La taxe Pigouvienne
2. De quoi s’agit-il ?
2.1. La prise en charge de l’environnement dans la pensée économique
L’intégration de l’environnement dans la pensée économique débute au milieu du XVIIIe siècle. En réaction aux mercantilistes, le courant de la physiocratie (littéralement le « gouvernement des choses naturelles ») notamment représenté par François Quesnay (1694-1774) tire des lois de la nature et organise une économie guidée par des flux physiques et monétaires.
La théorie économique classique (David Ricardo, Adam Smith) souligne le rôle du travail, reléguant la nature à la marge, alors qu’elle était la principale source de richesse selon les physiocrates. Dès lors, la place de la nature dans la pensée économique est considérablement réduite, considérée comme inépuisable, inaltérable.
L’économie néoclassique quant à elle considère la valeur d’un échange à l’aune de son utilité pour les agents, pouvant être définie comme leur satisfaction résultant de l’échange.
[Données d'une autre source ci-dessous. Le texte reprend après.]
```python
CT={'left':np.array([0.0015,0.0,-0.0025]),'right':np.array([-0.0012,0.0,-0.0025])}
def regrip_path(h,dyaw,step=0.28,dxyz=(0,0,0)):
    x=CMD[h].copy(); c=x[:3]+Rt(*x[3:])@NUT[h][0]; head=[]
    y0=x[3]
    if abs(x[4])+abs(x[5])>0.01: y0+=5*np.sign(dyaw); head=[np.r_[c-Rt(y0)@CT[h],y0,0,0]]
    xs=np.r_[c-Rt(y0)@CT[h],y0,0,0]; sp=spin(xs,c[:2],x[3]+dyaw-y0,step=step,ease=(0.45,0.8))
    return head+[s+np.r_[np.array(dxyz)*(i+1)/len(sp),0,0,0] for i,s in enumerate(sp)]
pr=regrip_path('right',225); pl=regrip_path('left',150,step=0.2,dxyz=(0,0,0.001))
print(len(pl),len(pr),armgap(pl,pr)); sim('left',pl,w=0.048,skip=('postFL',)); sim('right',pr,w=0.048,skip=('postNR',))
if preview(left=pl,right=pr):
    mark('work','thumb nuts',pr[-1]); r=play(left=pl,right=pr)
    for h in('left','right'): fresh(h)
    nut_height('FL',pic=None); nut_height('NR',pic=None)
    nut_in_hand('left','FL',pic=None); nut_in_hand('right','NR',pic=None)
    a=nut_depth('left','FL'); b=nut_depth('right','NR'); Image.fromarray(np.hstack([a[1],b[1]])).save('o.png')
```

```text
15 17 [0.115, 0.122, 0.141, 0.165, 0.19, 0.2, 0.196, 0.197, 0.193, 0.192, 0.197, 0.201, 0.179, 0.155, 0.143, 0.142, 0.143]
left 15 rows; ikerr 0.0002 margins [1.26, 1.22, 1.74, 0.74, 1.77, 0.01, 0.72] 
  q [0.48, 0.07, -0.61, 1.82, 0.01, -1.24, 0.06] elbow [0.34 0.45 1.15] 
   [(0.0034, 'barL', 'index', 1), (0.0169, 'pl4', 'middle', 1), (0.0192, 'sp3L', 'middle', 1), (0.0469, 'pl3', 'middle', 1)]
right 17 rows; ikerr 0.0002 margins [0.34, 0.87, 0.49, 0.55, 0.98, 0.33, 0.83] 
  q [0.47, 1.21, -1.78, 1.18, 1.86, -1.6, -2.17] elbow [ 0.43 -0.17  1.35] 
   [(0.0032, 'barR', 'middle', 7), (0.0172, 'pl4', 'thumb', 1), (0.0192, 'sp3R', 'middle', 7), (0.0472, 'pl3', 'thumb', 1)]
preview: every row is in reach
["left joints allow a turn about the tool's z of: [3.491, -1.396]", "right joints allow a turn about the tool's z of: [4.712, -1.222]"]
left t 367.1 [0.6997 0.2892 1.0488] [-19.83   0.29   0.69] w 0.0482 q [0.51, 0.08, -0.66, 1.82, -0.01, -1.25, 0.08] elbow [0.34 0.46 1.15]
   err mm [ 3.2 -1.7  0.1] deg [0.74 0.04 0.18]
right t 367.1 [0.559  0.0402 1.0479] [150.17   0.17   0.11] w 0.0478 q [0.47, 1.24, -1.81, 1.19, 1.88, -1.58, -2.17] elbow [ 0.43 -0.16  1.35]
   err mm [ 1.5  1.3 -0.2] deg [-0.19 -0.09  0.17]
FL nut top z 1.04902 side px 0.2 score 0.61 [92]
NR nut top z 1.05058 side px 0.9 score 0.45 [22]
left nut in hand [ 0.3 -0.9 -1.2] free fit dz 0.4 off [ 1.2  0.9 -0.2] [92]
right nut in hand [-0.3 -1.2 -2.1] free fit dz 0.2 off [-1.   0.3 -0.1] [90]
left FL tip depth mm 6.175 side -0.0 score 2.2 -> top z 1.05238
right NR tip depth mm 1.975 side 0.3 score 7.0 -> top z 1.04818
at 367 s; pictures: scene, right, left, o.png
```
Concernant la dégradation du cadre de vie et de certaines ressources, l’économie néoclassique, dans la sillage du courant classique, considère que ces questions échappent au marché. En effet, la pollution d’un sol ou d’une rivière est considérée comme une externalité.
Externalité
L’effet est dit « externe » dès lors que le marché ne régule pas sa conséquence. Alfred Marshall (1942-1924) a été le premier à étudier la conséquence des effets externes sur l’économie . L’économie néoclassique considère alors les externalités comme des « défaillances de marché », mais pouvant être corrigées par des outils économiques pouvant être mis en place par une autorité régulatrice comme un État, ou une banque centrale par exemple. C’est ce que propose Arthur Cecil Pigou (1877-1959) dans son ouvrage The Economics of Welfare (1920). Par l’instauration d’une taxe - plus tard appelée « taxe pigouvienne », Arthur C. Pigou propose d’internaliser le coût des externalités dans le coût total de l’agent qui produit ces mêmes externalités. Le but d’une telle taxe est d’arriver à l’efficience économique, au sens de l’efficience de Pareto : faire en sorte que tous les agents impliqués jouissent du niveau de satisfaction (leur « utilité ») maximal, sans que d’autres en pâtissent. C’est ce qu’on appelle le bien-être social ou Social Welfare en théorie économique.
Ainsi, une entreprise chimique polluant une rivière se verrait payer une taxe spécifique du fait de cette pollution. La taxe pigouvienne n’est pas une taxe visant nécessairement à redistribuer les fonds aux populations touchés par cette pollution. Elle est d’abord un principe incitatif visant à changer les comportements des agents et à baisser la pollution émanant de l’entreprise qui pollue. Néanmoins, les fonds de la taxe peuvent ensuite être alloués au dédommagement des populations touchées, ou bien à une politique de dépollution de la rivière. Il s’agit de la première application du « principe pollueur-payeur » (PPP).
Il reste à noter que la taxe pigouvienne s’inscrit dans le cadre général de l’économie néoclassique et de ses principes. On ne remet ici pas en cause :
- l’efficacité du marché en tant qu’institution régulatrice de l’économie, ou de la recherche d’un équilibre dit « de Pareto » qu’on considère être la meilleure situation d’un marché dit « en équilibre ».
- le paradigme anthropocentré de l’économie néoclassique : le « bien-être social » (Social Welfare) recherché par Arthur C. Pigou ne s’applique qu’aux humains. Le coût non monétaire de la pollution dans une rivière pour les non-humains (animaux, végétaux) pouvant résulter à leur mort ou leur décroissance n’est pas pris en compte tant qu’il n’est pas mesuré à l’aune du bien-être des humains eux-mêmes.
- le choix de l’économie néoclassique de ne prendre en compte que les coûts monétaires, qui doivent dès lors être évalués.